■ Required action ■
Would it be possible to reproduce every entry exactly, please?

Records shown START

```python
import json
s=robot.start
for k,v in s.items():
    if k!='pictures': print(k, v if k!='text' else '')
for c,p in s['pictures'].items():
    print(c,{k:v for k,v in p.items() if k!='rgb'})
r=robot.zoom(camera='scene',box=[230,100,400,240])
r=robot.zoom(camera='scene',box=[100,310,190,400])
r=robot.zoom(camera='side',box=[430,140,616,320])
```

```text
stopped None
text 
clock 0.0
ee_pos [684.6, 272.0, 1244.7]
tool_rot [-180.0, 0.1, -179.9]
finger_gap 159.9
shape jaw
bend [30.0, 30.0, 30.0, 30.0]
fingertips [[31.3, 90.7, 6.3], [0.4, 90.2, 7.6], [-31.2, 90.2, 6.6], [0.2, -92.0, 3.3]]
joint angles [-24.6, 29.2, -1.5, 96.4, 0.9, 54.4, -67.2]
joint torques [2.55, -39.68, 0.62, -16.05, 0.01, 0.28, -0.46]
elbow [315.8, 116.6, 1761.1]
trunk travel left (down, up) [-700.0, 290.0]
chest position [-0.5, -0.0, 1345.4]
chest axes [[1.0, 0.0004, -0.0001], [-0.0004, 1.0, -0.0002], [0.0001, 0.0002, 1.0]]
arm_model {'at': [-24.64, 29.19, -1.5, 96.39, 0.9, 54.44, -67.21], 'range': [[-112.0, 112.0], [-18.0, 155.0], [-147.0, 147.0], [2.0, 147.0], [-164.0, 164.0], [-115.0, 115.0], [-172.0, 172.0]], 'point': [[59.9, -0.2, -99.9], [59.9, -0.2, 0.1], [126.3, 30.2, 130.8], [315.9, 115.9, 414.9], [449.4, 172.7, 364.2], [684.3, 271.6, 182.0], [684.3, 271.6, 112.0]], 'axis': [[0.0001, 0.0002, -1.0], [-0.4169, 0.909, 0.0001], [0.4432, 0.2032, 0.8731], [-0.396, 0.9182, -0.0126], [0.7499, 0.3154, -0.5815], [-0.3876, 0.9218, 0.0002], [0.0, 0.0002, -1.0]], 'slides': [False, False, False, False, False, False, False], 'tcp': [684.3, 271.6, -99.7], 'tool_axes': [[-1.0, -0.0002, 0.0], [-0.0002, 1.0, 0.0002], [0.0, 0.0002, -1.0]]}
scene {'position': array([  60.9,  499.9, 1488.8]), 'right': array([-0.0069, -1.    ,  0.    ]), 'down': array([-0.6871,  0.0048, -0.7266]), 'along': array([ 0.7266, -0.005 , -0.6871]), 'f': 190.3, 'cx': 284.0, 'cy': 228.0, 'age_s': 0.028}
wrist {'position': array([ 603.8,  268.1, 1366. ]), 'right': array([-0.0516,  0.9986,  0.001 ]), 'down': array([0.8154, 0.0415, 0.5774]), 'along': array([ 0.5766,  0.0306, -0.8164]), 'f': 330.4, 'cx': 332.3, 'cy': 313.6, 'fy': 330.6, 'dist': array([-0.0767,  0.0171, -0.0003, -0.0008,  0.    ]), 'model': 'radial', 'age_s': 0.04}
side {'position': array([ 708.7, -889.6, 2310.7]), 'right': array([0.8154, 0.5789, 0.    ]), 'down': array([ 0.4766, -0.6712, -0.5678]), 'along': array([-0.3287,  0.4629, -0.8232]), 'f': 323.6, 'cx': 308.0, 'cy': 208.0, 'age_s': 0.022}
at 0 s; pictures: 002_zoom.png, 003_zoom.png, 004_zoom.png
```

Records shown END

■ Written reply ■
```python
import json
s=robot.start
for k,v in s.items():
    if k!='pictures': print(k, v if k!='text' else '')
for c,p in s['pictures'].items():
    print(c,{k:v for k,v in p.items() if k!='rgb'})
r=robot.zoom(camera='scene',box=[230,100,400,240])
r=robot.zoom(camera='scene',box=[100,310,190,400])
r=robot.zoom(camera='side',box=[430,140,616,320])
```

```text
stopped None
text 
clock 0.0
ee_pos [684.6, 272.0, 1244.7]
tool_rot [-180.0, 0.1, -179.9]
finger_gap 159.9
shape jaw
bend [30.0, 30.0, 30.0, 30.0]
fingertips [[31.3, 90.7, 6.3], [0.4, 90.2, 7.6], [-31.2, 90.2, 6.6], [0.2, -92.0, 3.3]]
joint angles [-24.6, 29.2, -1.5, 96.4, 0.9, 54.4, -67.2]
joint torques [2.55, -39.68, 0.62, -16.05, 0.01, 0.28, -0.46]
elbow [315.8, 116.6, 1761.1]
trunk travel left (down, up) [-700.0, 290.0]
chest position [-0.5, -0.0, 1345.4]
chest axes [[1.0, 0.0004, -0.0001], [-0.0004, 1.0, -0.0002], [0.0001, 0.0002, 1.0]]
arm_model {'at': [-24.64, 29.19, -1.5, 96.39, 0.9, 54.44, -67.21], 'range': [[-112.0, 112.0], [-18.0, 155.0], [-147.0, 147.0], [2.0, 147.0], [-164.0, 164.0], [-115.0, 115.0], [-172.0, 172.0]], 'point': [[59.9, -0.2, -99.9], [59.9, -0.2, 0.1], [126.3, 30.2, 130.8], [315.9, 115.9, 414.9], [449.4, 172.7, 364.2], [684.3, 271.6, 182.0], [684.3, 271.6, 112.0]], 'axis': [[0.0001, 0.0002, -1.0], [-0.4169, 0.909, 0.0001], [0.4432, 0.2032, 0.8731], [-0.396, 0.9182, -0.0126], [0.7499, 0.3154, -0.5815], [-0.3876, 0.9218, 0.0002], [0.0, 0.0002, -1.0]], 'slides': [False, False, False, False, False, False, False], 'tcp': [684.3, 271.6, -99.7], 'tool_axes': [[-1.0, -0.0002, 0.0], [-0.0002, 1.0, 0.0002], [0.0, 0.0002, -1.0]]}
scene {'position': array([  60.9,  499.9, 1488.8]), 'right': array([-0.0069, -1.    ,  0.    ]), 'down': array([-0.6871,  0.0048, -0.7266]), 'along': array([ 0.7266, -0.005 , -0.6871]), 'f': 190.3, 'cx': 284.0, 'cy': 228.0, 'age_s': 0.028}
wrist {'position': array([ 603.8,  268.1, 1366. ]), 'right': array([-0.0516,  0.9986,  0.001 ]), 'down': array([0.8154, 0.0415, 0.5774]), 'along': array([ 0.5766,  0.0306, -0.8164]), 'f': 330.4, 'cx': 332.3, 'cy': 313.6, 'fy': 330.6, 'dist': array([-0.0767,  0.0171, -0.0003, -0.0008,  0.    ]), 'model': 'radial', 'age_s': 0.04}
side {'position': array([ 708.7, -889.6, 2310.7]), 'right': array([0.8154, 0.5789, 0.    ]), 'down': array([ 0.4766, -0.6712, -0.5678]), 'along': array([-0.3287,  0.4629, -0.8232]), 'f': 323.6, 'cx': 308.0, 'cy': 208.0, 'age_s': 0.022}
at 0 s; pictures: 002_zoom.png, 003_zoom.png, 004_zoom.png
```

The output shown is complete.